The rest of the movie is Wade hatching murderous plots to get back at Francis for curing him, sure, but making him really, really ugly in the process. He does so via montage, which has the added benefit of skirting the issue of explaining how he tracks down Francis’ men (he had men?) after the evil mutant-making factory was burnt to the ground because of Wade’s escape attempt. Wade’s personal struggle comes in finding the courage to approach his lady love in the hopes of winning her back after a two year unexplained absence, and in spite of his new hideousness. Meanwhile, Francis finds a way into Wade’s past, manages to figure out who his girlfriend is and where she works from looking at a Polaroid, and kidnaps her. Cue the big finale.

There are some shining moments in this flick. Literally, the use of Colossus is a big, shiny moment. The fanboy in me got a kick out of seeing a really Russian, really nineties rendering of Piotr Rasputin. Even if his accent was a bit much, his lines a bit plodding, and if for some reason, he was kind of made to look like a weakling in his big fight sequence…well, damned if it isn’t still the best on-screen Colossus I’ve seen. His pairing with Negasonic Teenage Warhead? I don’t hate it, but she ends up as more of a prop than a character, fulfilling a series of fairly predictable jokes and action sequences that end in ‘splosions.
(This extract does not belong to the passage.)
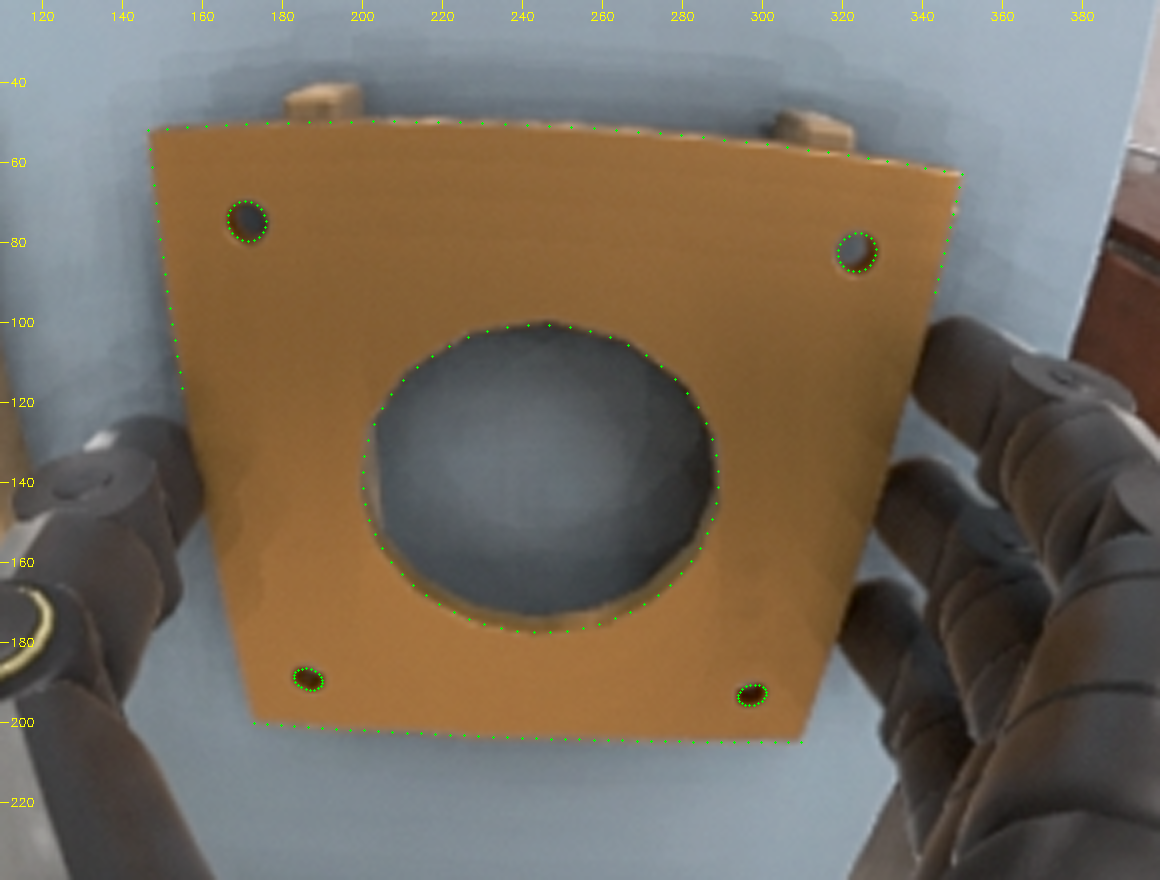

I would have been willing to forgive a lot of the the movie’s obviousness had the jokes been kept under wraps, but dumbly, the best moments were given away in the trailers. I knew when I watched the first one months ago that Deadpool was either going to be fire, or, another case of blowing the wad early. Sorry to say, it was the latter. This is marketing’s fault, not the movie’s. It’s a bummer to this fan at least, that the studio couldn’t keep it in its pants long enough for the main event to develop staying power.